Mundo de ayer y de hoy

Disparate de miedo. Goya

Inmersos en el sueño de los sesenta, Baby Boomers y optimistas que se sumaron al espíritu de la flor, creyeron que el mundo se inclinaría a la izquierda. Los Estados dominantes recapacitarían. No más gobernantes terroristas ni perseguidores. Las empresas se humanizarían por las buenas o las malas. La defensa del medio ambiente sería puntal en las políticas del siglo XXI. Las instituciones funcionarían cual navíos en aguas mansas. El ejército de miserables -masas mal queridas y mal comprendidas, sufridas y en imparable capacidad reproductiva-, ascenderían a la categoría de clases medias. El secreto del entonces multicitado “estado de bienestar” descansaría en el péndulo económico, al modo de  las bolitas de metal pendientes de un hilo, que no cesan de ir de aquí para allá. Vaya, que se esperaba el logro de lo que Popper calificó del “menos malo de los sistemas políticos discurridos hasta ahora”.  

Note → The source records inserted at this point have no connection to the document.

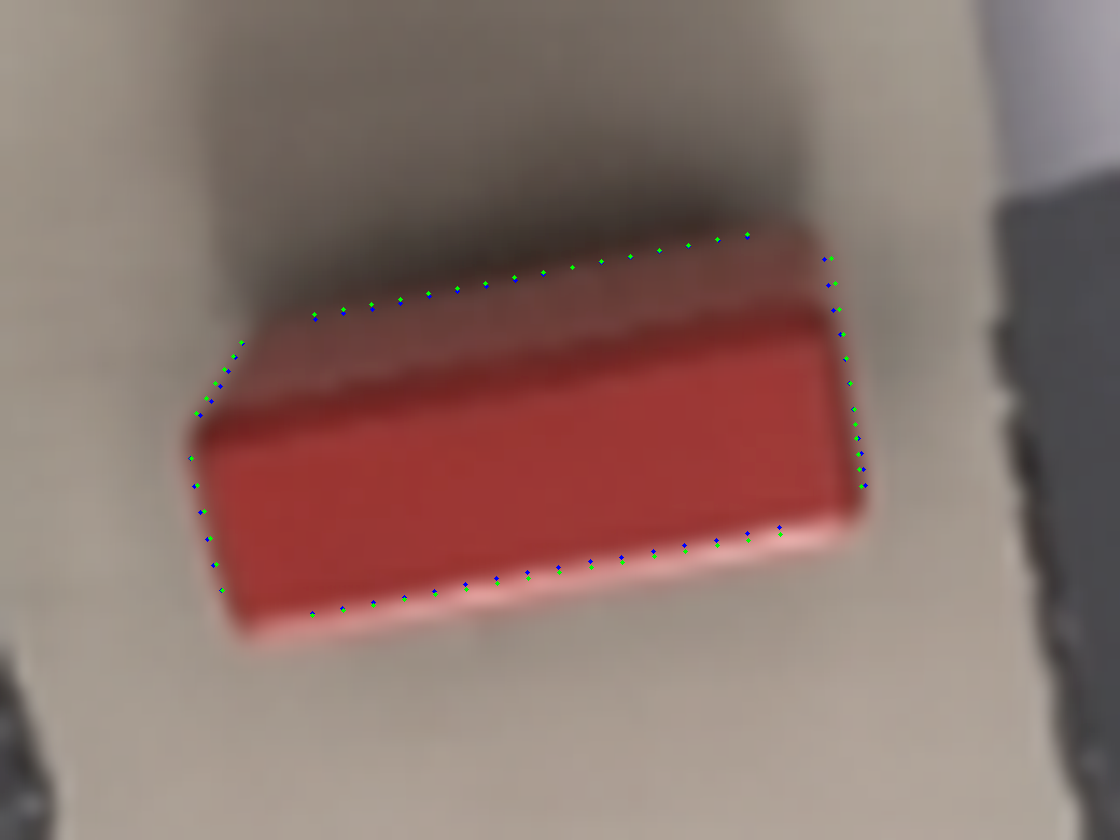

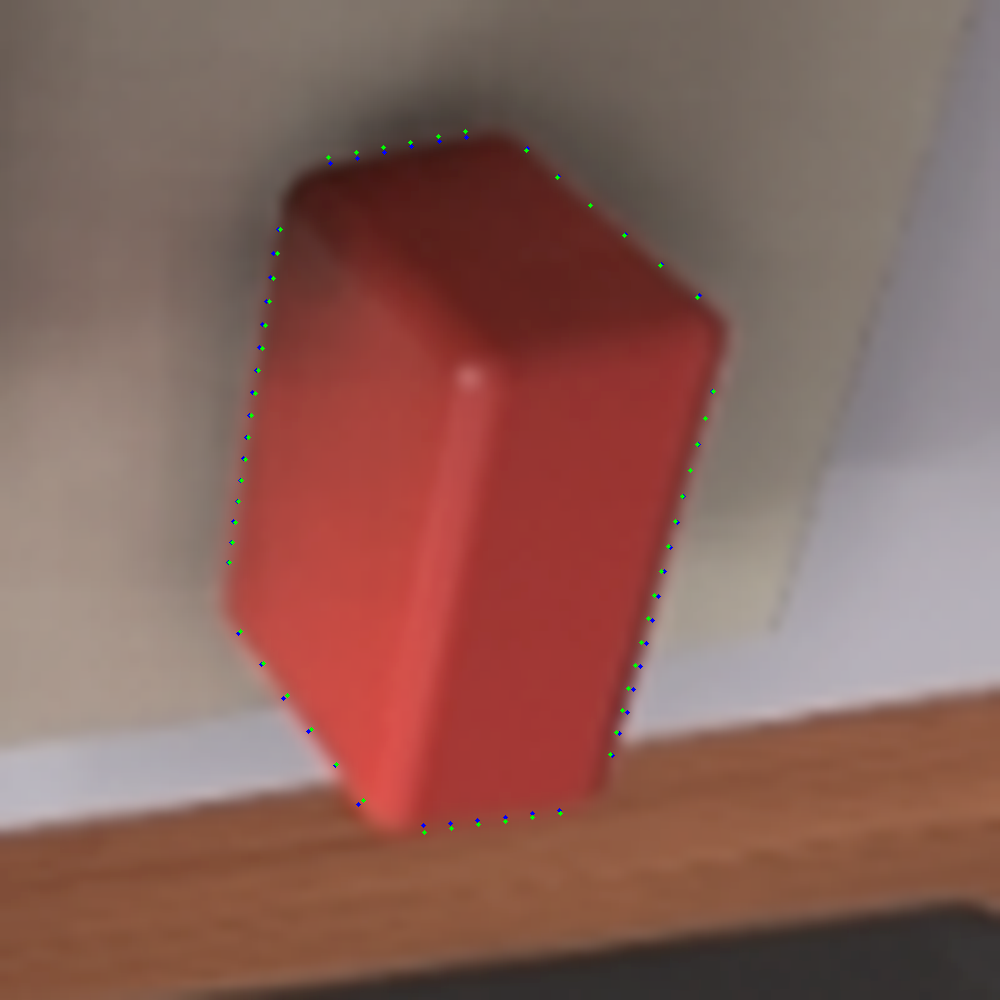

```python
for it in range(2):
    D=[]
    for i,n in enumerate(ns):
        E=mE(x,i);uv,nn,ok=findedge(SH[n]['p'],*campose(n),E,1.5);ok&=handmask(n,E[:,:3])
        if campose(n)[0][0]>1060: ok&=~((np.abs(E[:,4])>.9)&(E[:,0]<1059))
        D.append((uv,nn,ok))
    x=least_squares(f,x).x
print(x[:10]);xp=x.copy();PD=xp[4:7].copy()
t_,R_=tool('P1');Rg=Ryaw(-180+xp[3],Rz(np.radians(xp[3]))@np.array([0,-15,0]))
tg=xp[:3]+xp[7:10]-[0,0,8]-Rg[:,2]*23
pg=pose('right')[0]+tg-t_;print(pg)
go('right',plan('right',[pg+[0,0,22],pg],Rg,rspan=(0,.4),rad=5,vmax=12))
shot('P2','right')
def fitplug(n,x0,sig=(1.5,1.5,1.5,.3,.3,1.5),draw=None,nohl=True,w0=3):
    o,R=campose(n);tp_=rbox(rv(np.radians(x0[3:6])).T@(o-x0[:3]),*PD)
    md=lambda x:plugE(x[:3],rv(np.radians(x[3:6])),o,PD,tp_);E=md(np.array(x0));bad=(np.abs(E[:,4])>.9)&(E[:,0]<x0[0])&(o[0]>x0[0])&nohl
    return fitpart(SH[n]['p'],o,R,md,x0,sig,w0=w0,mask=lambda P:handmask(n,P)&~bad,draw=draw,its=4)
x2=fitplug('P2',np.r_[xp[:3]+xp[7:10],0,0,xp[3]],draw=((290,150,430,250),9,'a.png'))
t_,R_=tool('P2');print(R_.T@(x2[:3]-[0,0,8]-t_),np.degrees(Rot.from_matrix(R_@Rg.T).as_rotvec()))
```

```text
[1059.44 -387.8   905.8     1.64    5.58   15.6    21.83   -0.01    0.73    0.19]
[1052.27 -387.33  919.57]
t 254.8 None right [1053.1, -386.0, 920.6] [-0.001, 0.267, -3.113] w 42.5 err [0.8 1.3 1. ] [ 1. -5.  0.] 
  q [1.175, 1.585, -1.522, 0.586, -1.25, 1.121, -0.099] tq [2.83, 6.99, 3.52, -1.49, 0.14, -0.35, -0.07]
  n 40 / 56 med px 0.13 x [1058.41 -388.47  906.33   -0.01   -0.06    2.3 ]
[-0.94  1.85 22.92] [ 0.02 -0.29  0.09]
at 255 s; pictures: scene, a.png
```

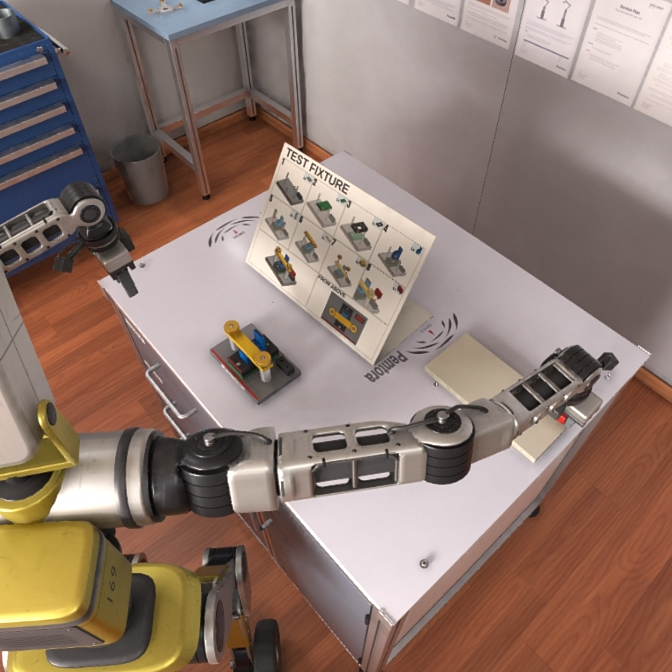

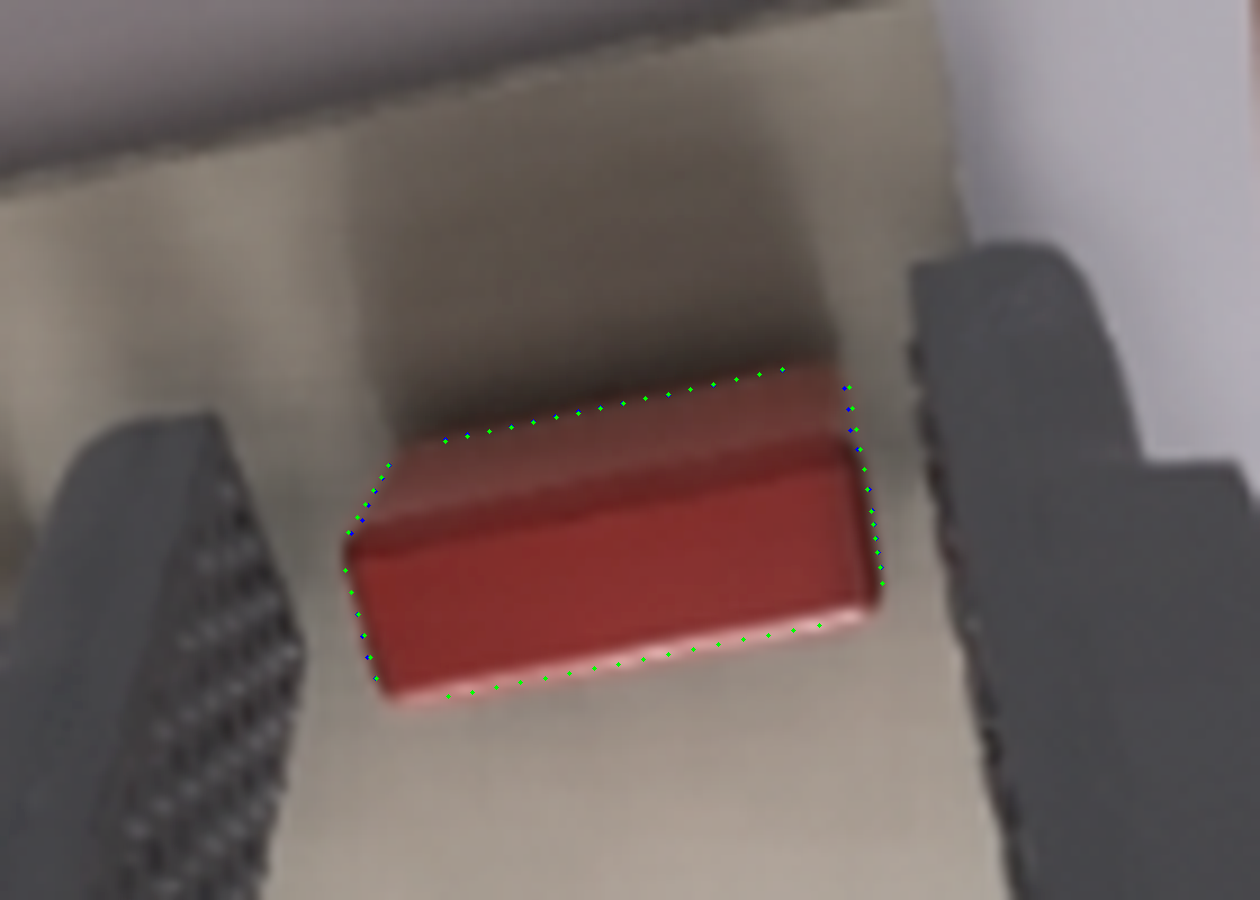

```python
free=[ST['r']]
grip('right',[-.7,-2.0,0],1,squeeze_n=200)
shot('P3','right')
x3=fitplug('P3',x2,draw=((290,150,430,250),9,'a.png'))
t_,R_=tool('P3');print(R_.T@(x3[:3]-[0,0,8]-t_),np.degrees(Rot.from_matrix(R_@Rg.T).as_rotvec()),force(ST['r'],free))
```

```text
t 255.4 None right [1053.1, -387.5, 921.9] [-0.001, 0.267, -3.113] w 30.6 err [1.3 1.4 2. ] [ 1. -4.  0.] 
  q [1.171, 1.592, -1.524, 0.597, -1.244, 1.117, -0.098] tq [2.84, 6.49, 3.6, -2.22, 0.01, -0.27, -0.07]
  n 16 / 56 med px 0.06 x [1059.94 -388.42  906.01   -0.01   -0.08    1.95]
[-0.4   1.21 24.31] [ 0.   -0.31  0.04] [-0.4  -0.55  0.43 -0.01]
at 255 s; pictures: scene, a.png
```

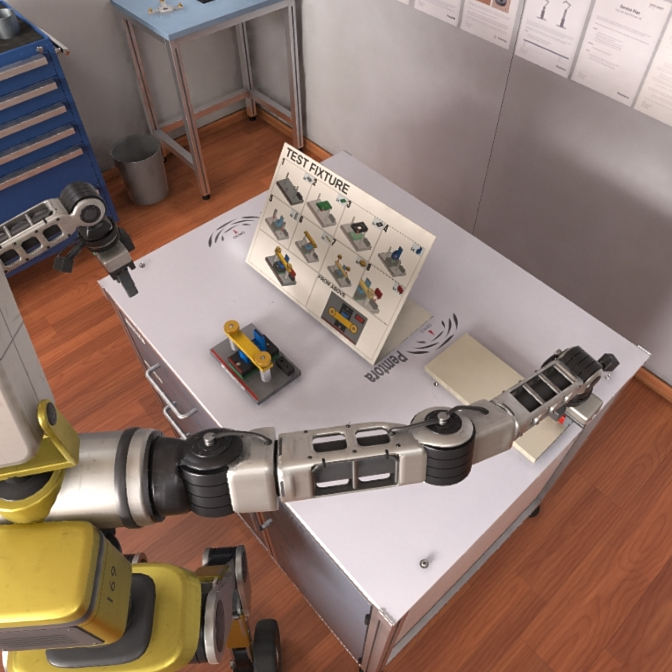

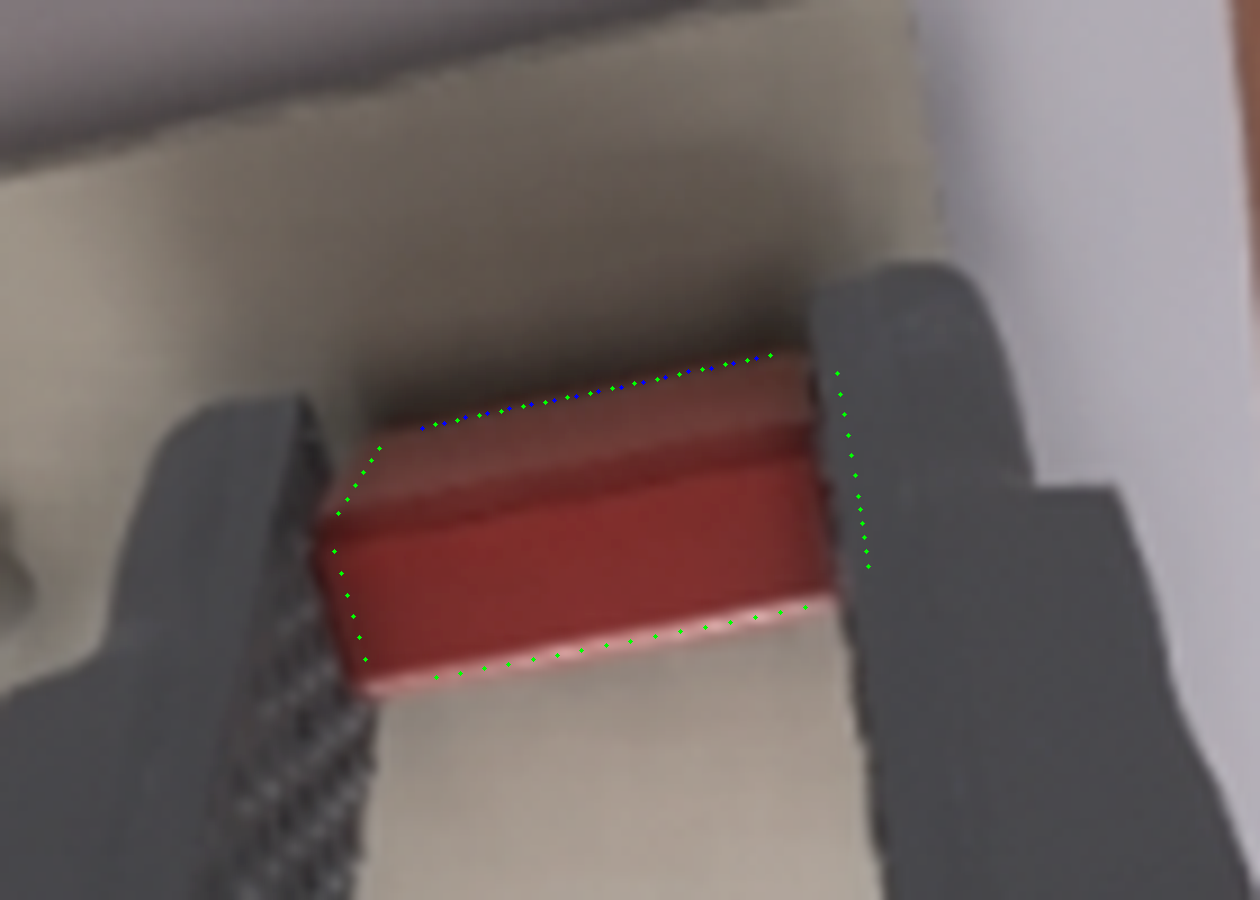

El ilusorio desarrollo con progreso, de tal modo, recaería durante las postrimerías del siglo XX sobre una incesante movilidad social; es decir: supuestamente fortalecida con derechos y libertades, la sociedad de prestigio arrojaría frutos maduros como signo inaugural del tercer milenio.  Idealmente y gracias al esfuerzo obligado de individuos y países, las generaciones se irían incorporando en capas de edad al sobrevalorado régimen de merecimientos, entonces vigente. Ese era, a grandes rasgos, el discurso durante el declive de la llamada Guerra Fría que tuviera al mundo en vilo durante 40 años, desde el fin de la Segunda Guerra Mundial hasta la subsecuente disolución de la Unión Soviética.

Palabras y discursos iban y venían de Norte a Sur y de Este a Oeste cuando los primeros bloques del apodado “Muro de la vergüenza” cayó en Berlín la noche del 9 de noviembre de 1989. Era el rayo. Y como rayo sentimos la transformación súbita del mundo conocido. De los lenguajes nutridos por la “lucha de clases”, “movilidad social”, “meritocracia”, el poder social de las izquierdas, ideologías, nacionalismos, grupos hegemónicos, imperialismo yankee, dictaduras, etc., de golpe saltamos al universo del “desarrollo a tres velocidades”, “el fin de la historia”, la Comunidad Europea, derechos humanos, democracias, globalización, derrota de las ideologías, libre mercado, equidad de género…

Verdadero símbolo milenarista, el neoliberalismo sería la etiqueta de los nuevos tiempos y antes, mucho antes de que el azoro desapareciera de los rostros incrédulos, el planeta dio un tirón y quedó abierta y sensiblemente inclinado a la derecha: la era del Neoconservadurismo no sólo había comenzado en plena madurez (como nacieran los dioses griegos, inclusive con todos sus atavíos) sino que abría las puertas con fuerza inusitada a un siglo XXI dominado por el consumo, el monetarismo, la destrucción del Estado tradicional y el supuesto libre tránsito de mercancías.

Un emblemático “do it yourself” que sustentara el capitalismo salvaje trasmutaría en  “compite y vencerás”. Y del enredoso tejido de la dictadura del proletariado surgiría la partidocracia, el descrédito del sindicalismo, las grandes mafias intercontinentales y el difuso concepto de hombre cada vez menos pensante que todavía no prefigura un rostro propio.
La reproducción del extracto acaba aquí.